White also contends on appeal that summary judgment was proper because appellants did not present any evidence showing that they were harmed by White's failure to advise them. However, White did not raise this issue as a basis for summary judgment in the proceedings below. As such, appellants were not required to produce evidence on this issue of harm in order to survive summary judgment. See Hodge v. SADA Enterprises, 217 Ga.App. 688, 690(1), 458 S.E.2d 876 (1995).
For these reasons, we conclude that appellants presented evidence creating a genuine issue of material fact over whether White breached the applicable standard of care by failing to advise appellants about the potential risks associated with not verifying the complaint within the ten-day period. We thus reverse the trial court's denial of appellants' motion for reconsideration and the grant of summary judgment as to this claim.
Judgment affirmed in part and reversed in part.

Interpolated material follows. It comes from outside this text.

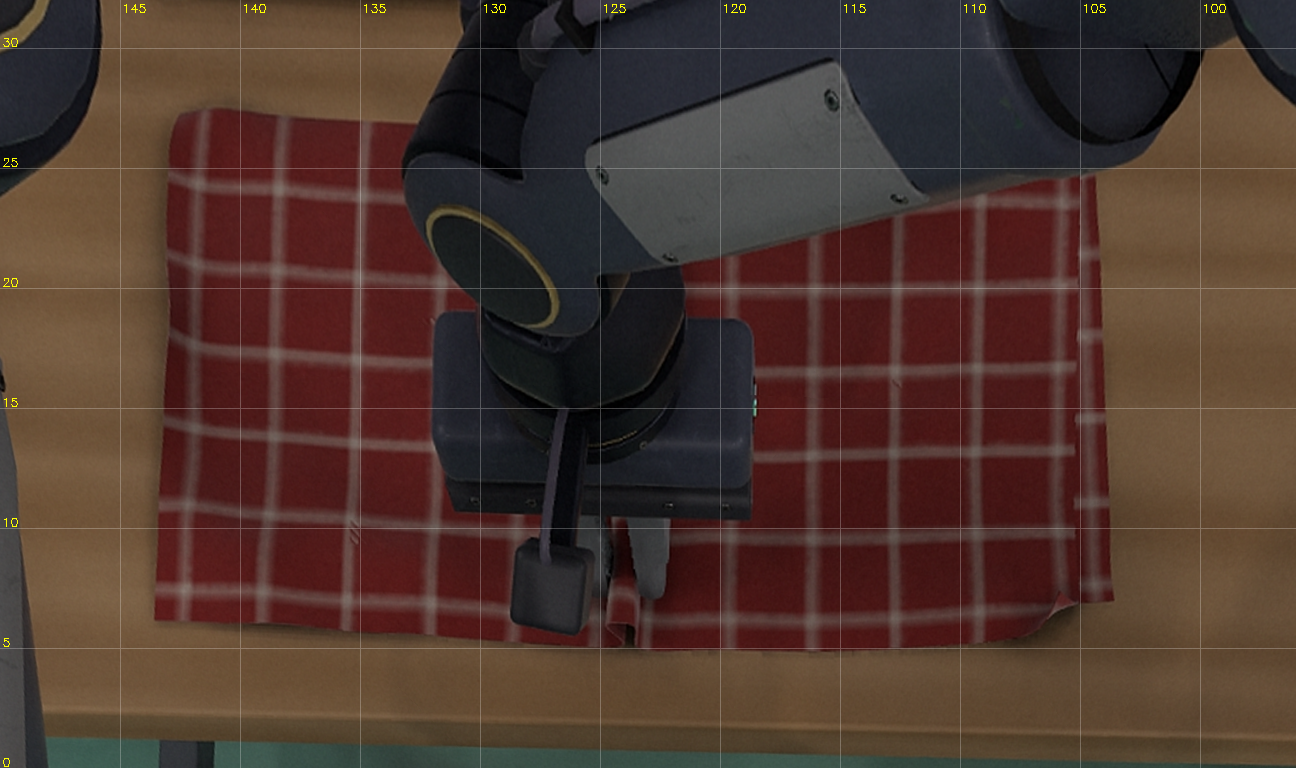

1. Appellants' malpractice claim fails to the extent that it may be construed as alleging that White was negligent in his initial failure to recognize that the anti-SLAPP statute applied, and, thus, in his failure to comply with the verification requirement at the outset of the original lawsuit. White's initial failure did not prejudice appellants' lawsuit in light of the ten-day amendment provision allowed under the statute, and, as a result, cannot serve as the basis for a legal malpractice claim. See OCGA § 9-11-11.1(b). See, e.g., Allen Decorating v. Oxendine, 225 Ga.App. 84, 88(2), 483 S.E.2d 298 (1997) (ruling that “[w]here the causes of action underlying the malpractice claim remain pending, plaintiff cannot prove the required element of damage” to support the legal malpractice claim) (punctuation omitted).
2. In fact, the state of the law on this issue remains unsettled. See Walden v. Shelton, 270 Ga.App. 239, 241-242, n. 2, 606 S.E.2d 299 (2004).
3. Appellants also claim that White acted unreasonably by failing to research the verification issue beyond reading the text of the statute. But, even if White had conducted additional research, he would simply have located the conflicting opinions of Davis and Browns Mill, which would not have provided him with a clear resolution of the issue. See Jones, Day, Reavis & Pogue, 217 Ga.App. at 84(2), 456 S.E.2d 264.
4. Appellants had already complied with OCGA § 9-11-9.1(a) by filing the expert affidavit of Paul D. Hermann with their complaint.
ANDREWS, P.J., and BARNES, J., concur.